A visitor reads information on Truman’s first four months, each displayed on consecutively shrinking spaces. The cylinder in the distance holds the safety plug removed from the nuclear bomb that destroyed Nagasaki on August 6, 1945. (Photo by author)
A visitor reads information on Truman’s first four months, each displayed on consecutively shrinking spaces. The cylinder in the distance holds the safety plug removed from the nuclear bomb that destroyed Nagasaki on August 6, 1945. (Photo by author)
Visitors entering the “Hard Problems of Peace” section encounter a large globe with lights in the distressed cracks. The globe also serves as a screen for contextual image and film projection. (Photo by author)
Visitors entering the “Hard Problems of Peace” section encounter a large globe with lights in the distressed cracks.
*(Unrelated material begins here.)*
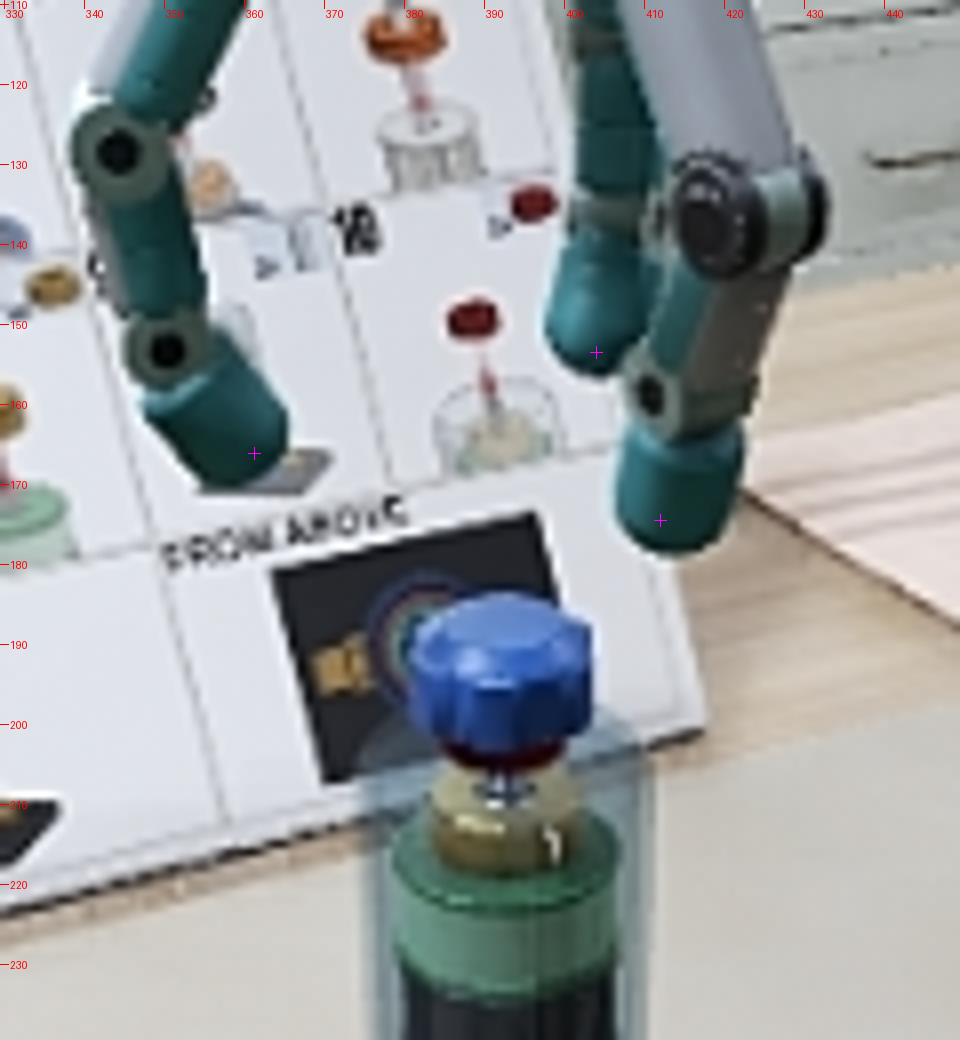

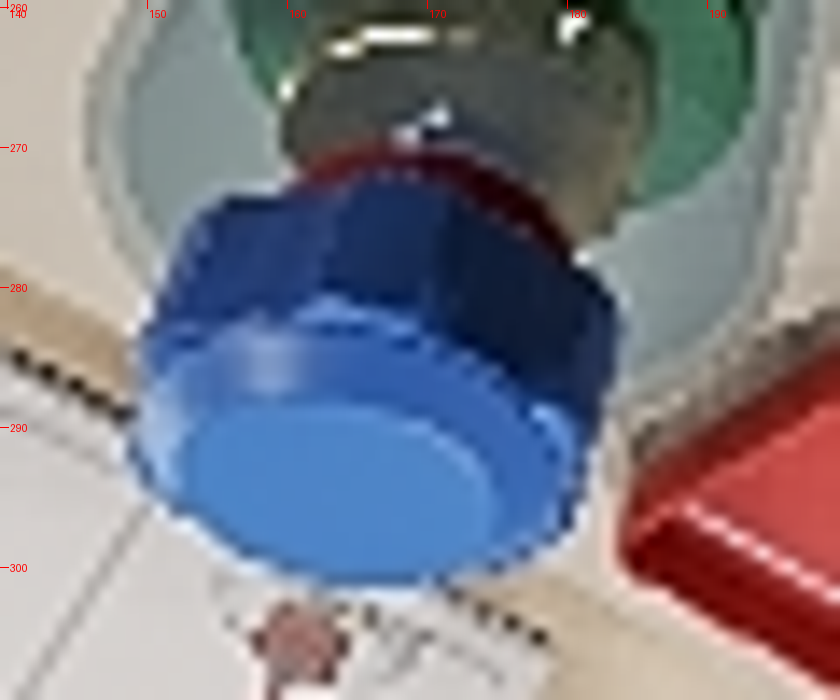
The globe also serves as a screen for contextual image and film projection. (Photo by author)
This area also intersects with the original 1950s main entrance to the library and museum, including a mural by Thomas Hart Benton, a noted Missouri artist. Displays around the mural educate viewers on the form and function of American government. This section is no doubt helpful for student tours, as permanent exhibits at presidential libraries most effectively feature evergreen educational content and leave the latest scholarship to temporary exhibits. The exhibition ends with a section on Truman’s impact, including a wall display connecting unrealized “Fair Deal” goals with modern efforts, and a “Look Who’s Quoting Truman” display that invites folks to select a Truman quotation and photograph themselves holding it up to share on social media.
A visitor holds their preferred Truman quote for a photograph near the exit to the permanent exhibition. (Photo by author)
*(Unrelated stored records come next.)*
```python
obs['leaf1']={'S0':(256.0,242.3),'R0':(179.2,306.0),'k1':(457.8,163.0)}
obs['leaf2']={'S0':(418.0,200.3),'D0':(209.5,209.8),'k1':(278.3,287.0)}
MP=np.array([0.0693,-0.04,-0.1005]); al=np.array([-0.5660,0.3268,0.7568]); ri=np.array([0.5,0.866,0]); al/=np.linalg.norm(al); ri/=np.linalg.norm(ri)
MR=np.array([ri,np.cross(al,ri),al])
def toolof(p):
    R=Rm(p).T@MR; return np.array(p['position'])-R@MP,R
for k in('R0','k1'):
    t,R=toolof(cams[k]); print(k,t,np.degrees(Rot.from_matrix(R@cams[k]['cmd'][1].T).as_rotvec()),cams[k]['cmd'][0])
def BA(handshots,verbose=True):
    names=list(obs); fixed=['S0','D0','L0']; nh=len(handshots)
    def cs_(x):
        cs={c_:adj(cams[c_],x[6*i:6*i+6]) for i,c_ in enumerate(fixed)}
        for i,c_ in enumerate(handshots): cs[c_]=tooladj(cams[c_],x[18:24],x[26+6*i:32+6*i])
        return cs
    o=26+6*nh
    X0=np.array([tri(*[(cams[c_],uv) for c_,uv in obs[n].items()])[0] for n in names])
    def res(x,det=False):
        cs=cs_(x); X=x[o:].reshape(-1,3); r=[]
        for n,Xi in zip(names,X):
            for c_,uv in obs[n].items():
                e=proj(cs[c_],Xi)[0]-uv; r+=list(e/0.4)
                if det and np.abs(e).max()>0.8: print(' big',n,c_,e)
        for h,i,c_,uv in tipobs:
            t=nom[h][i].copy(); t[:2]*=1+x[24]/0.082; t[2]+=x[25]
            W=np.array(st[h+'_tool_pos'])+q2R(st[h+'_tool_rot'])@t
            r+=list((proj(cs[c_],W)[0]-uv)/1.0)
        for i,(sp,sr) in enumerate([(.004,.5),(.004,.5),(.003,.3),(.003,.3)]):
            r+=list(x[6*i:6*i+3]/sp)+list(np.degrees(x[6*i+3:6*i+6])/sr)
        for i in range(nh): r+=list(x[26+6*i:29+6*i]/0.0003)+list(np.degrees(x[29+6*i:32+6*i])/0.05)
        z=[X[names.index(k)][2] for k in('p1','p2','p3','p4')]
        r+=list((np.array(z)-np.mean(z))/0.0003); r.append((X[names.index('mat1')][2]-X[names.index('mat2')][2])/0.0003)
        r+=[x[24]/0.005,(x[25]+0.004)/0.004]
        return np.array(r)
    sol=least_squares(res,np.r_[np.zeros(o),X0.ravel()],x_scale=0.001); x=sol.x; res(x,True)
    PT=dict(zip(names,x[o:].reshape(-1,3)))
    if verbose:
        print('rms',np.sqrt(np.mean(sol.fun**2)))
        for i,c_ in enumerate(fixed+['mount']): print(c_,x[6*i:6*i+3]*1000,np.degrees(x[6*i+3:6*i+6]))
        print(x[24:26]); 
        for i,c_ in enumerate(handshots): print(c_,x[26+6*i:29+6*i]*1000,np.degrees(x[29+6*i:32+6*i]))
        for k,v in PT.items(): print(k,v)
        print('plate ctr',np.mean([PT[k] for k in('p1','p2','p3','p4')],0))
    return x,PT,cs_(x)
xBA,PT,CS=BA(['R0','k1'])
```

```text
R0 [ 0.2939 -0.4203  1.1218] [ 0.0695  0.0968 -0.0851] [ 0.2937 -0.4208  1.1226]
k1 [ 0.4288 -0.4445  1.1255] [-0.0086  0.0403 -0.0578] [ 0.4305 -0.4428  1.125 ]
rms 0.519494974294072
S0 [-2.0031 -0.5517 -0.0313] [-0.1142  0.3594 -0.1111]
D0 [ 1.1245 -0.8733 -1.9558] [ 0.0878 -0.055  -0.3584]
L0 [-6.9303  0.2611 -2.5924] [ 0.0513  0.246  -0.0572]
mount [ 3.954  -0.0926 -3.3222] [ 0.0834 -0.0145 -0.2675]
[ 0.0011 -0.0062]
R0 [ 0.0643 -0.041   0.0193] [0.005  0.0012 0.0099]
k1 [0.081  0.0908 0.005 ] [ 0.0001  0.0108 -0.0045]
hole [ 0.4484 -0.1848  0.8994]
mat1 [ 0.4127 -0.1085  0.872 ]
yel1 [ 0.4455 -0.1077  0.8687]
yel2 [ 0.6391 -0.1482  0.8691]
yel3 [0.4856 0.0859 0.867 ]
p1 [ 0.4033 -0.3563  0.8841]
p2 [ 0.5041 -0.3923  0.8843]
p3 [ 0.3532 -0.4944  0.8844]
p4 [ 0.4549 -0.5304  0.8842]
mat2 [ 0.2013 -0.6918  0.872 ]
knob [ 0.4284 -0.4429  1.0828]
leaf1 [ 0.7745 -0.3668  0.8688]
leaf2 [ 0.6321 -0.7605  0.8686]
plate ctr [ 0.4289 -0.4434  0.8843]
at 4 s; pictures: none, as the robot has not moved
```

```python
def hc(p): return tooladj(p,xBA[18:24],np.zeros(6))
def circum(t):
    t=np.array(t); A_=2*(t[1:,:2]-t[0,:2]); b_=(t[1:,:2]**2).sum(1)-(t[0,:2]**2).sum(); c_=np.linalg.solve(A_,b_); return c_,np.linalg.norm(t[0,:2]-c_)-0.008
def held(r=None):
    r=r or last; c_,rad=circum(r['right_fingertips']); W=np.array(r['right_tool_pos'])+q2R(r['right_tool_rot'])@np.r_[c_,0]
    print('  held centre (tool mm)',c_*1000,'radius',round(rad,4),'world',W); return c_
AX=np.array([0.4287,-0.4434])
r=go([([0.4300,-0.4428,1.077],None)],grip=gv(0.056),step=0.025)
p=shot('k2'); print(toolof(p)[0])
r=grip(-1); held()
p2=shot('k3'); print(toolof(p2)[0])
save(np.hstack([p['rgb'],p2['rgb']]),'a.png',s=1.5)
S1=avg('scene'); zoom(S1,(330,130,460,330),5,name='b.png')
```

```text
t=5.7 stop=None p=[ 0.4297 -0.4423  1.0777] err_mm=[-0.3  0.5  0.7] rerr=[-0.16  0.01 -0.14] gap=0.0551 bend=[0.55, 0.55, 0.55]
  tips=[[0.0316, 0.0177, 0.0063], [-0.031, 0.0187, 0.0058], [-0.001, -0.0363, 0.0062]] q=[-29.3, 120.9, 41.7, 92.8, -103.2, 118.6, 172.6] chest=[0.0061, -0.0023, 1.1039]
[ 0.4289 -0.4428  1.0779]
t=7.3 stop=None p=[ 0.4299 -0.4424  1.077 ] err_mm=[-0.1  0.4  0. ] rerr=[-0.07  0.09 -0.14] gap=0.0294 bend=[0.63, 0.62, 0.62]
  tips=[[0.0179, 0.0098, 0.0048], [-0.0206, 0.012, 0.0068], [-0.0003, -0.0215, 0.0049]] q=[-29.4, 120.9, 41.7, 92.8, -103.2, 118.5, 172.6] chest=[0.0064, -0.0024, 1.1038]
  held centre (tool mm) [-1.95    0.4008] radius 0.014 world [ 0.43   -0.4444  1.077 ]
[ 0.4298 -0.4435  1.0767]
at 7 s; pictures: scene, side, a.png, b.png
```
A visitor holds their preferred Truman quote for a photograph near the exit to the permanent exhibition. (Photo by author)
Harry S. Truman: An Ordinary Man, His Extraordinary Journey provides a comprehensive account of a president whose decisions and impact remain contested. Its design is moving—especially the sections surrounding “The First Four Months” and “The Postwar World.” The deft handling of the atomic bombing provides an innovative, primary source-focused strategy for addressing one of the most controversial topics in American history.1 A recording of the president from the original museum shares Truman’s hope “that the exhibits in this library will give you, and especially the young people among you, a better understanding of the history and nature of the presidency and the government of the United States.” The new permanent exhibit delivers all Truman hoped for—and more. As a practical man who appreciated accountability, Truman would have agreed with the decision to showcase his successes, failures, and controversies. With its candor and transparency, the exhibit is a model for future interpretive spaces that address contentious issues by educating visitors and trusting them to formulate their own evidence-based conclusions.
Note
Edward Tabor Linenthal and Tom Engelhardt, History Wars: The Enola Gay and Other Battles for the American Past (New York: Metropolitan Books, 1996).